By BI: The shocking part is that thousands of British tourists are still choosing to vacation in Tunisia at all. Despite this foiled attack, just two weeks after 38 tourists, including 30 British, were slaughtered at a Sousse, Tunisia beach resort by a Muslim terrorist, many of the holidaymakers flown home said “they felt the government had overreacted!”
UK Daily Mail Five Muslim terrorists on the verge of carrying out another terrorist attack on holidaymakers in Tunisia were yesterday shot dead. The five Muslim savages were killed by Tunisian special forces as thousands of Britons fled the North African country after a security alert.
Holiday companies started flying home 3,000 people yesterday after the Foreign Office warned that another ISIS attack was ‘highly likely’ as Muslim terrorists have been threatening.
Security forces tracked down eight ISIS suspects believed to be about to launch another bloodthirsty attack on tourists, with five of the militants killed near the town of El Ktar. The three others escaped and are still on the run, the Daily Mirror reported.
An intelligence source told the newspaper: ‘Tunisian Special Forces acted swiftly as the evacuation got under way to stop them launching another attack.’
Foreign Secretary Philip Hammond was forced to defend the decision, which he said was carefully considered and not a ‘knee-jerk reaction’.
Some Britons on their way home said they felt safer in Tunisia than on home soil. One young couple, with their 21-month-old son, told the Daily Mail: ‘We were saying to each other that there is probably more of a chance of a terror attack at Manchester airport than here now.
‘There are Army trucks and police everywhere in Sousse. We have felt completely safe.’ (So why aren’t you vacationing in Syria or Iraq? Lots of Army trucks and police there, too, or so I’ve heard)
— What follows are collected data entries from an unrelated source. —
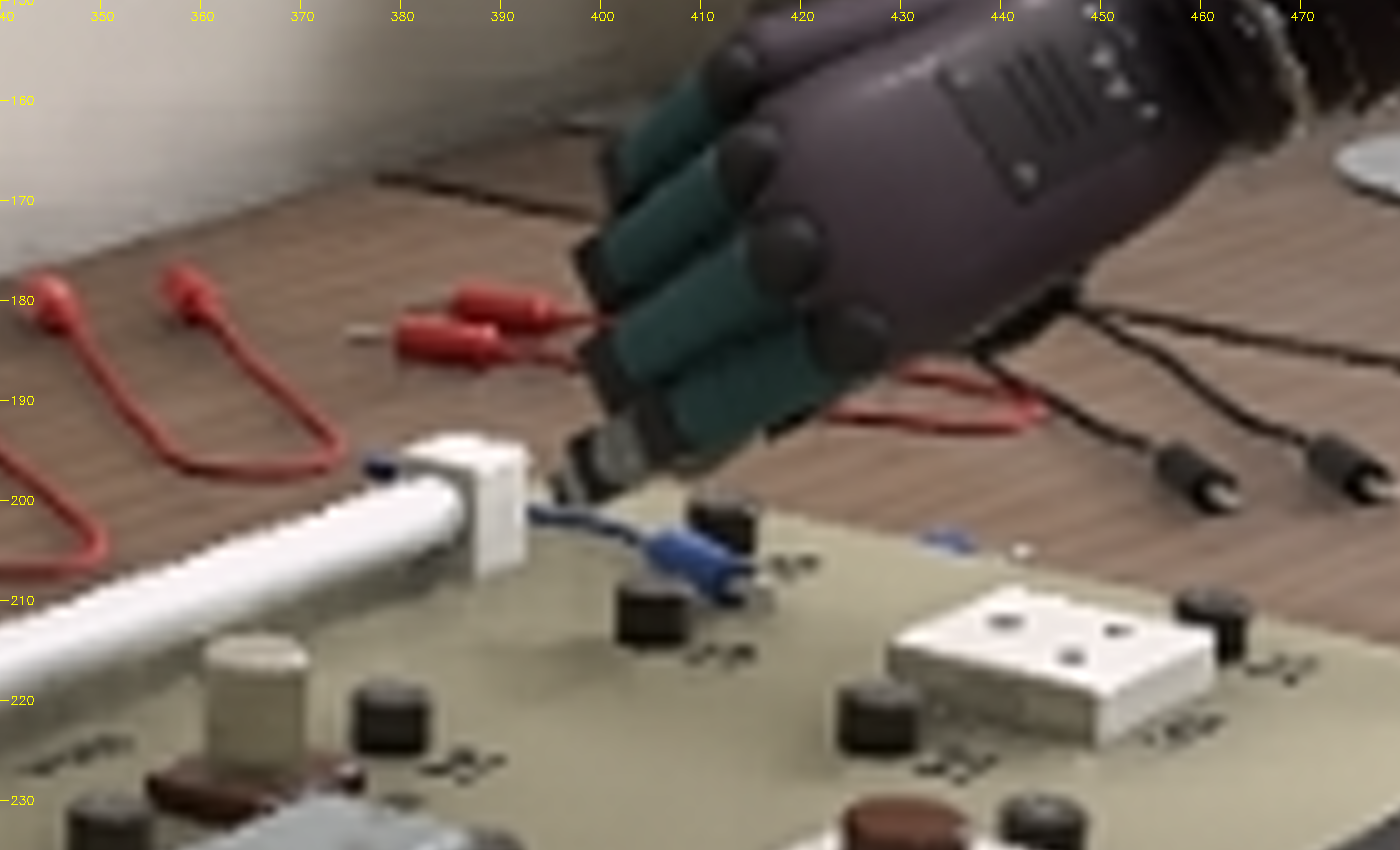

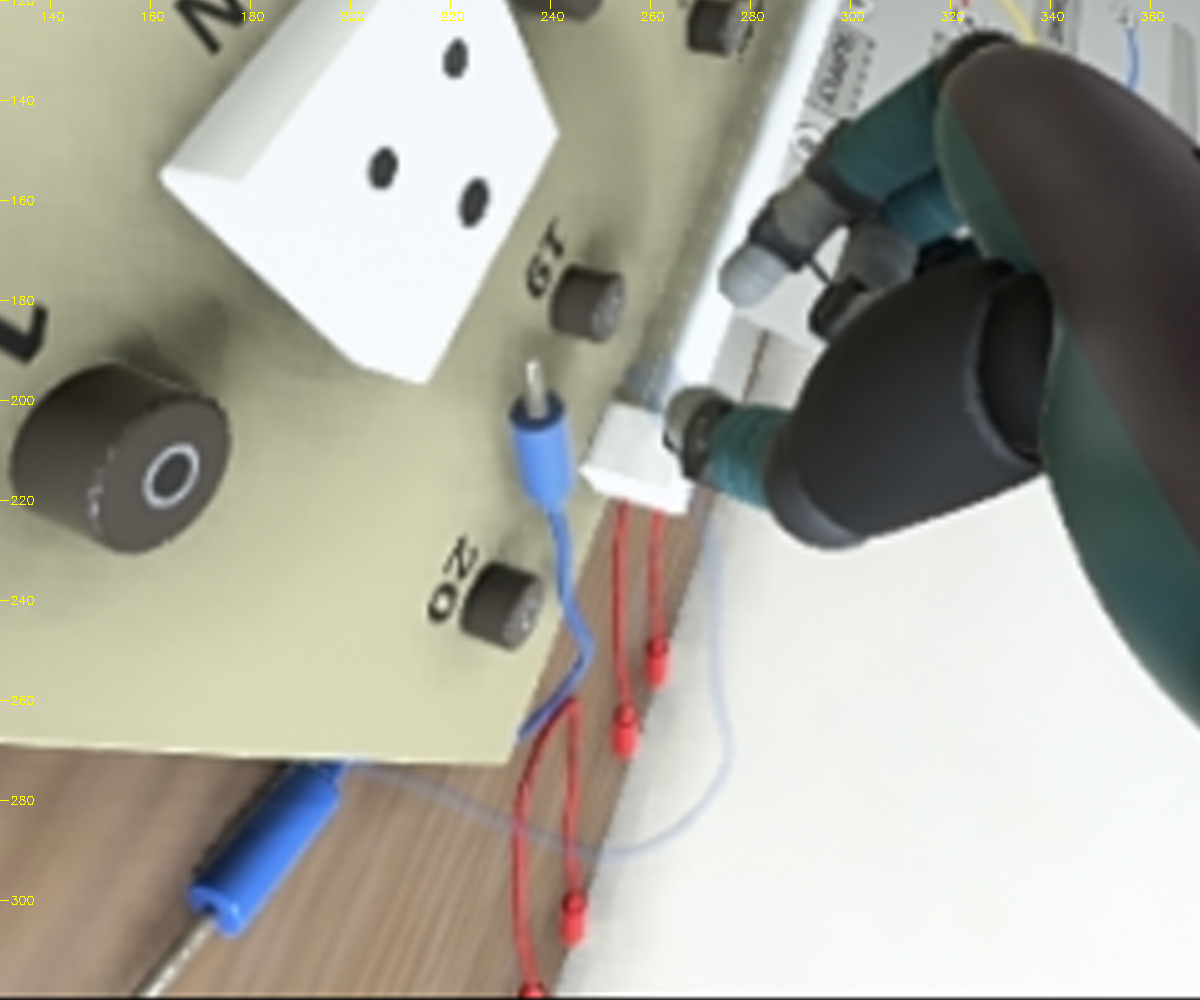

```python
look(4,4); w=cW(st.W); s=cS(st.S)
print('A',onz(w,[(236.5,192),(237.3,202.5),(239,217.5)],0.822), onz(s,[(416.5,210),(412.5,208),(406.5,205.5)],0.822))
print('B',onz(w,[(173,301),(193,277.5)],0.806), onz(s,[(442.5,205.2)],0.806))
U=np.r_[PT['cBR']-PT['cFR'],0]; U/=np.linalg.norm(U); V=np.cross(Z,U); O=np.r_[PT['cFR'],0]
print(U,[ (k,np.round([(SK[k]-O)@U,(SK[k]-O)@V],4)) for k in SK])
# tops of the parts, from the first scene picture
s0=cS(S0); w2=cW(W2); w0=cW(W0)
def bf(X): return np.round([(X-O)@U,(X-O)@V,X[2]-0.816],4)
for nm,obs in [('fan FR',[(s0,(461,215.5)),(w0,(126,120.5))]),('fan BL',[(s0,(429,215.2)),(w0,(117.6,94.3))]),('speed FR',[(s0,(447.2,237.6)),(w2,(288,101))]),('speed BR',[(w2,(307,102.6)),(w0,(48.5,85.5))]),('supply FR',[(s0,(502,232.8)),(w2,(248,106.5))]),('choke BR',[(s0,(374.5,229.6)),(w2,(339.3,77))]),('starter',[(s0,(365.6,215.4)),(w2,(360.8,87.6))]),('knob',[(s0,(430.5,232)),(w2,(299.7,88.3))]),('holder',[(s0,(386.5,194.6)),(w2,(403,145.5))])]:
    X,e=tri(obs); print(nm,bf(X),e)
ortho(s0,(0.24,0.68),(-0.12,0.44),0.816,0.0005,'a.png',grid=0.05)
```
David Magliano, 52, managing director of membership at the Guardian newspaper, had his family holiday with pregnant wife Jo, 39, and sons Oliver, seven, and Hugo, two, cut short. ‘I do think it’s definitely giving in to terrorism,’ he said.
‘It’s like theatrical policing. It’s like having loads of police on the Underground. They are not likely to prevent anything. ‘It just gives that superficial sense of reassurance.’
Tracey Caborn, 49, from Castleford said: ‘I think they’ve acted irrationally. I’m very disappointed. I would have stayed. I never felt threatened at all. We had guards all round us. I think we’ve given in to the terrorists a bit. I’m mortified by it all. (So, I guess you would have been less “mortified” if you had been massacred?)